AdWords Adds Draft Campaigns and We Love Them

AdWords recently released a new tool that’s helping our team test and implement ideas on accounts faster and better. Draft Campaigns allows us to set-up of an entire draft version of a campaign before launching. This alone would be a worthwhile feature for any account manager, but AdWords has taken it a step further, letting us use these draft campaigns for experiments.

Overview

Draft Campaigns allow for account managers to create alternate versions of existing campaigns with any desired adjustments to most of the settings and set-up. Account Managers could set-up a campaign with a new Ad Group Structure, new Ad Copy, different bids, a different Bid Schedule or even a combination of those and many other factors.  These draft campaigns are stored in the account under a new sidebar tab where additional changes can be made and new draft campaigns added.

To set up a Draft Campaign, click on the campaign you wish to make a draft of, and then click on the Drafts button next to the Date Selector and hit Create New.drafts-create-new

When the pop-up appears, be sure to enter a name that explains what the draft campaign is going to be, as this will help you identify it in reporting and analysis.Create a Draft [Name it]

Once you’re set up, changes can be made much like any active campaign with very few restrictions, most importantly some bid strategies are currently unavailable for use in drafts and testing.

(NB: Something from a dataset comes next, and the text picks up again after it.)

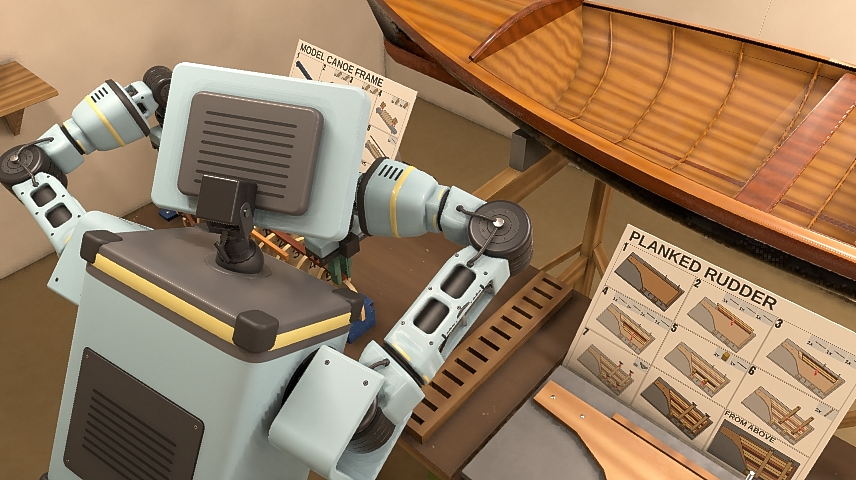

For a full list of restrictions, see this post from AdWords.

Note – You’re allowed to have multiple draft campaigns, so if you have different ideas for a new approach, creating multiple drafts may be a great way to share ideas with your team and clients.

Draft Experiments

The real highlight of Draft Campaigns is the ability to test them against existing campaigns. Draft campaigns can run against existing campaigns much like Campaign Experiments run, select an experimental split and timeframe and you’re off to the races.

To set up an experiment using Draft Campaigns, first go to the draft campaign you wish to test, and hit the apply button in the upper right hand corner. Name your experiment, select a start and end date and then select a percentage split. This split refers to the percentage of traffic or budget you’d like to allocate to your experimental campaign. Keep in mind that you cannot change the split once you’ve launched the experiment without ending and restarting it.

Once your experiment is running, go to your All Experiments tab in the left navigation and click on your experiment. From here you can view a performance comparison of your experiment versus the original campaign. While I’ll always export the data for manipulation, this new top bar is a lot less cumbersome than the old segment tab for quickly evaluating how an experiment may be doing.

When experiments are running, reports will filter data by campaign name, making it easy to export data and compare it outside of the AdWords portal. Another upside of this feature is that these same campaign names carry though to Google Analytics and give us the capacity to compare other site metrics to help make decisions on experiments.experiment results

Conclusion

Here at Hall we’re very excited about this new feature for AdWords. It gives us a simpler solution for testing new strategies and bigger ideas effectively. My current favorite thing to test in this system is Time of Day bid allocations, which was difficult to effectively test until now. Draft Campaigns and experiments give us a better avenue for looking at how all the moving parts of an effective AdWords campaign interact and change and are proving to be a great new tool in our toolbox.